Putin śmieje się z sankcji. Ma tony "krwawego złota" z Afryki
Rosja od początku inwazji na Ukrainę wywiozła z Afryki złoto warte 2,5 mld dolarów. Pozyskane w ten sposób pieniądze wspierają machinę wojenną Kremla - wynika z raportu Światowej Rady Złota.
Złoto Rosja pozyskuje z małych kopalni rzemieślniczych w Burkina Faso, Republice Środkowoafrykańskiej, Erytrei, Gwinei, Libii, Mali i Sudanie.

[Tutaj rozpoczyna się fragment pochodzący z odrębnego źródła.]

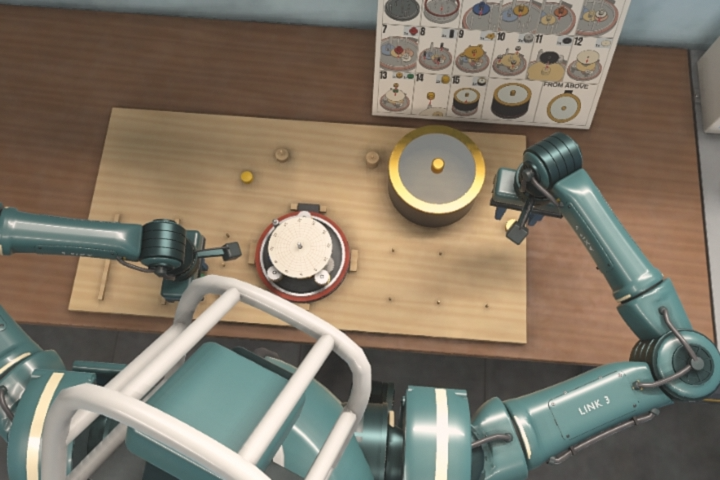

"Tajemnicza śmierć Jewgienija Prigożyna, szefa Grupy Wagnera, w katastrofie lotniczej w sierpniu 2023 r., nie powstrzymała grabieży i rabunku zasobów naturalnych przez Rosję na całym świecie - od Libii po Republikę Środkowoafrykańską. Zamiast tego Kreml wykorzystał moment, aby odzyskać kontrolę nad tymi lukratywnymi interesami biznesowymi" - napisali autorzy raportu "Milczenie jest złotem".
Złoto z Afryki przemycane jest do krajów Bliskiego Wschodu, głównie Zjednoczonych Emiratów Arabskich, gdzie po rafinowaniu i zmieszaniu z legalnie pozyskanym kruszcem sprzedawane jest w Dubaju, skąd trafia na rynki całego świata. Zyski z tych transakcji transferowane są do Rosji.
Dalsza część artykułu pod materiałem wideo.
"Na polach bitewnych Ukrainy, gdy walka o kontrolę nad terytorium wisi na włosku, warto zauważyć, jak mało było skoordynowanej woli politycznej, aby powstrzymać nielegalny przepływ zysków z eksploatacji zasobów złota w Afryce do rosyjskiej machiny wojennej" - podkreślono w raporcie Światowej Rady Złota (WGC).
"Krwawe złoto Rosji"
Najbardziej eksploatowanymi przez Kreml krajami są Mali, Republika Środkowoafrykańska i Sudan. "To właśnie w tych krajach handel krwawym złotem Rosji naprawdę się ostatnio rozwinął" - powiedziała Jessica Berlin, współautorka innego raportu o wykorzystywaniu złota do prowadzenia wojen w rozmowie z amerykańską rozgłośnią NPR.
Przed kilkoma dniami dla przestrogi obrabowali i brutalnie zamordowali lokalnego handlarza złotem i diamentami. Obciętą głowę umieścili między nogami zabitego, a zdjęcia rytualnie ułożonych zwłok opublikowali w internecie.
Lokalne media informowały też o zabiciu przez najemników z Grupy Wagnera w czerwcu mijającego roku co najmniej 20 górników wydobywających złoto w małych kopalniach w Koki w prefekturze Ouham. Po masakrze zwołali mieszkańców tej miejscowości i oświadczyli im, że każdy, kto będzie wydobywał złoto bez ich pozwolenia zostanie stracony.
W Burkina Faso junta wojskowa przyznała rosyjskiej firmie Nordgold licencje na eksploatację czterech największych kopalni złota. W Mali, po przewrocie wojskowym, najemnicy przejęli największą kopalnię w Intahaka w regionie Gao. Rosja zwiększa także współpracę z Mali w zakresie wydobycia ropy, gazu, uranu i litu.
Sankcje nie działają
Należący do Aleksieja Mordaszowa Nordgold wydobywa złoto również w Gwinei, także rządzonej przez juntę wojskową, na której czele stoi pułkownik Mamady Doumbouya, próbujący balansować między Rosją z Zachodem. Rosyjska firma wydobywcza od dekady eksploatuje jedną z największych w tym kraju kopalni złota w Lefa.
Zwiększony dostęp Rosji do górnictwa w Afryce, a do pokładów złota w szczególności, nie tylko pozwala Moskwie finansować wojnę na Ukrainie, ale wzmacnia jej gospodarkę i łagodzi nałożone na nią zachodnie sankcje.